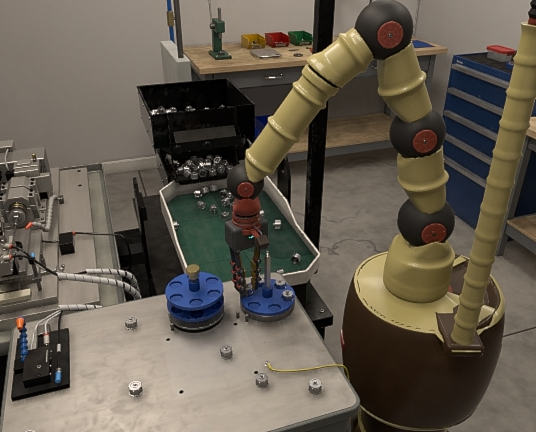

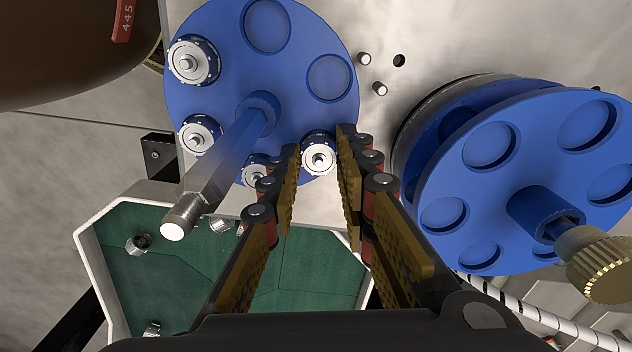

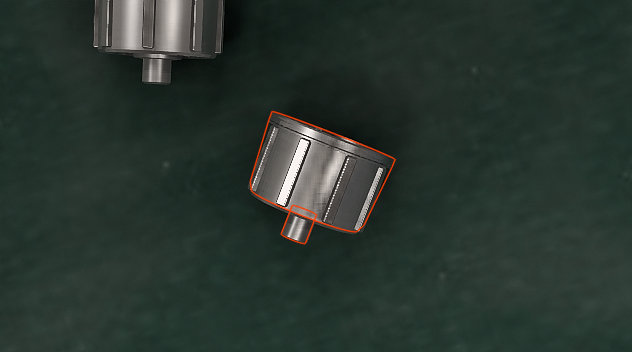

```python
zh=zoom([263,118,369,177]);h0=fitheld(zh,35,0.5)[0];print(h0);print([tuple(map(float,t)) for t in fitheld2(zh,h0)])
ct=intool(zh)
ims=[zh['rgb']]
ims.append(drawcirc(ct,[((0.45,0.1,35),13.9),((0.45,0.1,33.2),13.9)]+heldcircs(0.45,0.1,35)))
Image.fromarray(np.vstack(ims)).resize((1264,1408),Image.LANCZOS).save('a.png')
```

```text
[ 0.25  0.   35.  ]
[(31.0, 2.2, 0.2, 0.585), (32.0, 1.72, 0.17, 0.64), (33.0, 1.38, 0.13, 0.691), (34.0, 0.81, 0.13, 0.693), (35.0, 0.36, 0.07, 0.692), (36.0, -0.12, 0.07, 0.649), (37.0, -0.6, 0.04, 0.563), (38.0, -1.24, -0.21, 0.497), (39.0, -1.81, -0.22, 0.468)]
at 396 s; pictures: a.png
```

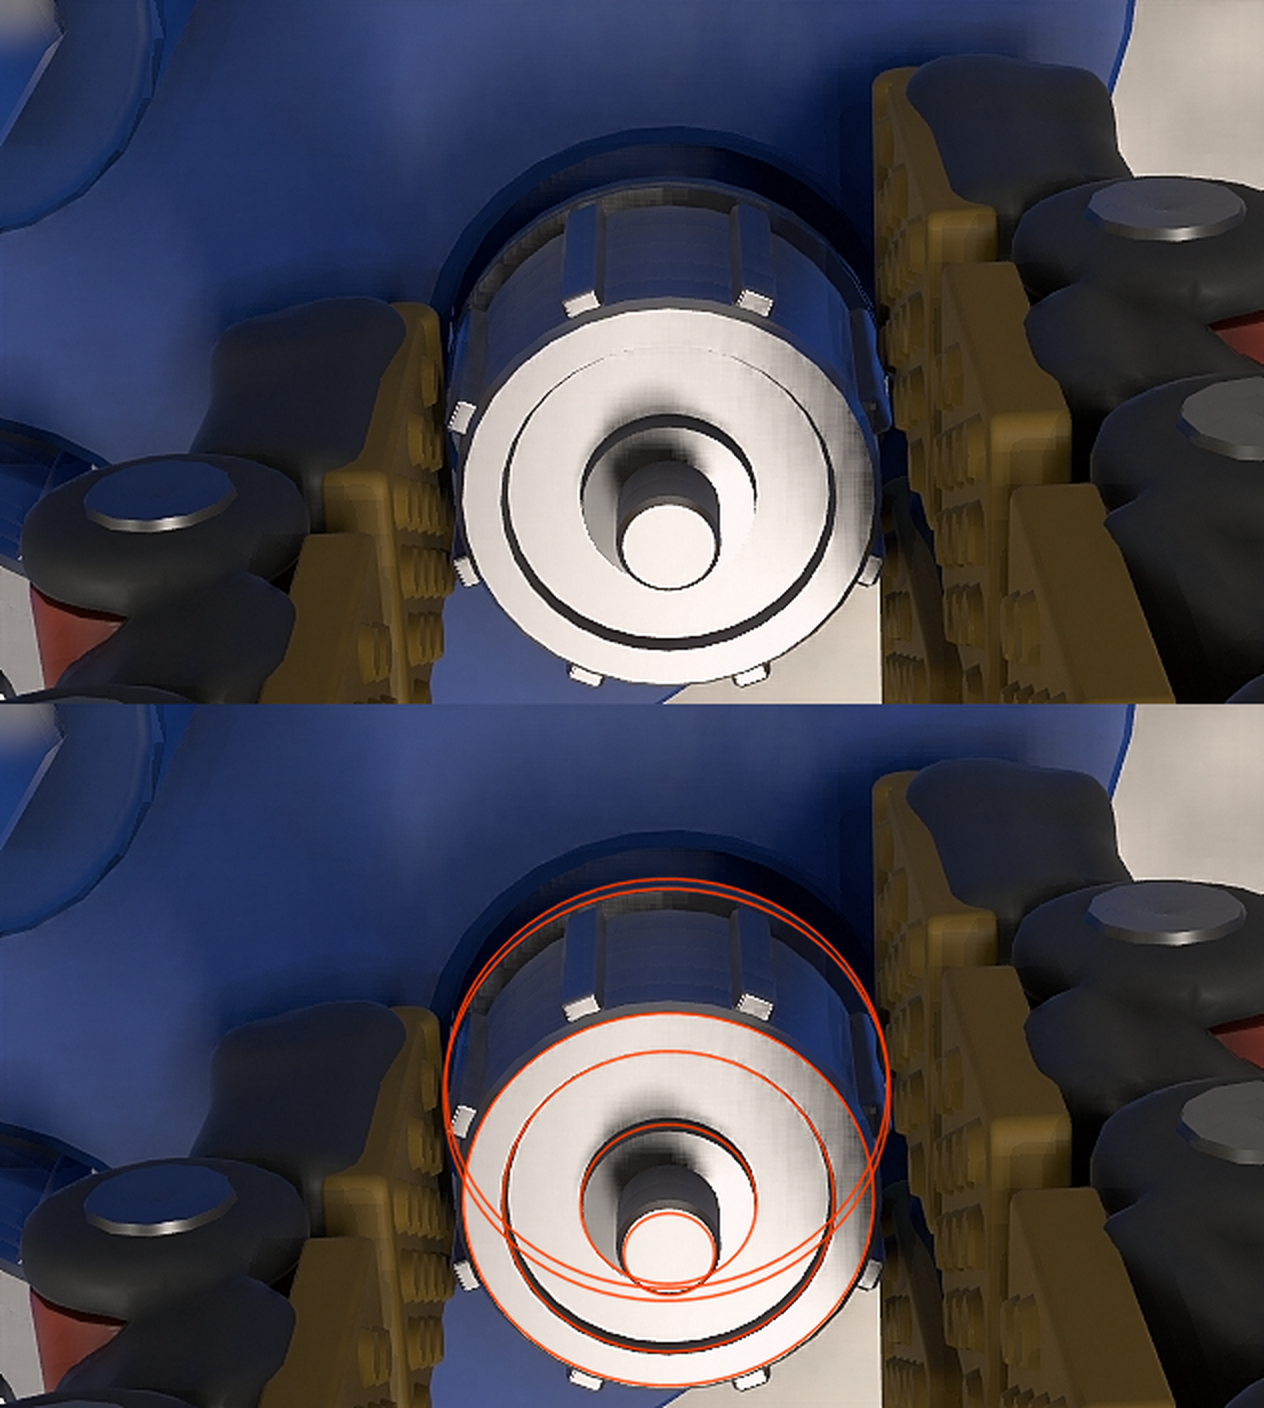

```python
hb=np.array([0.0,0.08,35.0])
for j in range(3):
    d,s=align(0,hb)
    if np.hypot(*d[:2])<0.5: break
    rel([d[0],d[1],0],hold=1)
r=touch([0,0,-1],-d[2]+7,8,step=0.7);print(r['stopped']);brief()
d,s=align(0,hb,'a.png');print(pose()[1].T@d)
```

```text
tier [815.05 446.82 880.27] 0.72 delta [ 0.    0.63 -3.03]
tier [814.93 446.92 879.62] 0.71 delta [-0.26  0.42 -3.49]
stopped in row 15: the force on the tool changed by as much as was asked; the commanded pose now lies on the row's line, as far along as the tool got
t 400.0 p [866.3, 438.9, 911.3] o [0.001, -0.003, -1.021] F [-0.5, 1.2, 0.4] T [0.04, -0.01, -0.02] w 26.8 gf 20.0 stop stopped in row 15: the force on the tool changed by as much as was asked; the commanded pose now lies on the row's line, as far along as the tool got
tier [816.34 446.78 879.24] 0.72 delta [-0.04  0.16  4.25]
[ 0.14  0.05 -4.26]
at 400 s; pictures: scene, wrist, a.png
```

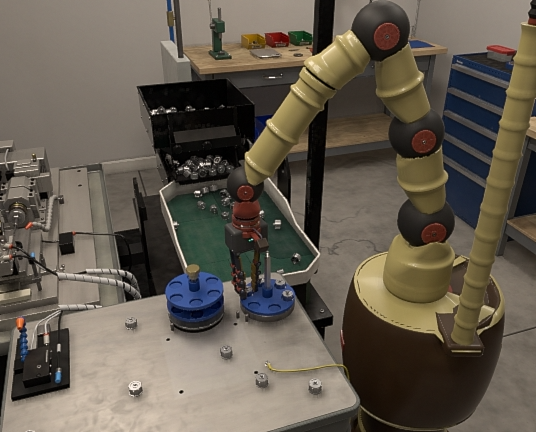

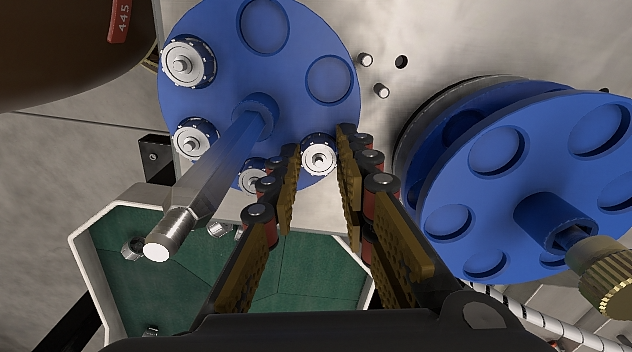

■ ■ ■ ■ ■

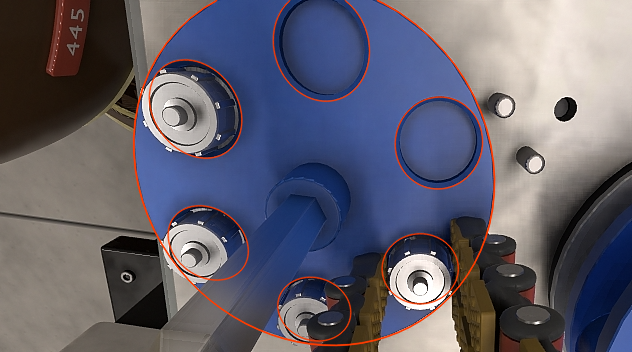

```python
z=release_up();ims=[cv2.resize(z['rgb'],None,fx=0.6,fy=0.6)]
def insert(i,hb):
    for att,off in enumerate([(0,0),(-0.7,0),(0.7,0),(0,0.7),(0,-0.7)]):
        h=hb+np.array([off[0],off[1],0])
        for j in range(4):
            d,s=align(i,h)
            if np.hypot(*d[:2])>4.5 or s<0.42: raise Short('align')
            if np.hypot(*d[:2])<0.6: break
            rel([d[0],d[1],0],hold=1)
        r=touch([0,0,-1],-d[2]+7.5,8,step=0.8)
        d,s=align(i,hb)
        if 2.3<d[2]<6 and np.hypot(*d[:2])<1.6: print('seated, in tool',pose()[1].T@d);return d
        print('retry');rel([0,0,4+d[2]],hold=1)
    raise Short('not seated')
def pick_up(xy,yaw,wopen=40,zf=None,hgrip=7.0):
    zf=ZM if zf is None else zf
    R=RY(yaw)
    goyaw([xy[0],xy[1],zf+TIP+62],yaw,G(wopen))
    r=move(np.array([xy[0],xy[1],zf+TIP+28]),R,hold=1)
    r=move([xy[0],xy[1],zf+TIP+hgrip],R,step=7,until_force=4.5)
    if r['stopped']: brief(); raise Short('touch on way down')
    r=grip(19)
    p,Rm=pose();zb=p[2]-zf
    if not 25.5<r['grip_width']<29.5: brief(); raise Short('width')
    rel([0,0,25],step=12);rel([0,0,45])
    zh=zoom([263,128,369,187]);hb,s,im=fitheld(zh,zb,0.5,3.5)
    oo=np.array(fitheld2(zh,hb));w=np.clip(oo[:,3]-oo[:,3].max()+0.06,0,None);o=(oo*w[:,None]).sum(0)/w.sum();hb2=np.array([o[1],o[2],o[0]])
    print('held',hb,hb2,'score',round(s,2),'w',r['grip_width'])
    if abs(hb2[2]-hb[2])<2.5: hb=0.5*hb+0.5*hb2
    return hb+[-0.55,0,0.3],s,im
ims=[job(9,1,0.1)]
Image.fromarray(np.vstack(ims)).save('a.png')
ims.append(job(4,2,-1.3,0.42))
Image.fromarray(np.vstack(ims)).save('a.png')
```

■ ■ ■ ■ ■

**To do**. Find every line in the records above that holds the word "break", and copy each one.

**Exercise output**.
    if np.hypot(*d[:2])<0.5: break
            if np.hypot(*d[:2])<0.6: break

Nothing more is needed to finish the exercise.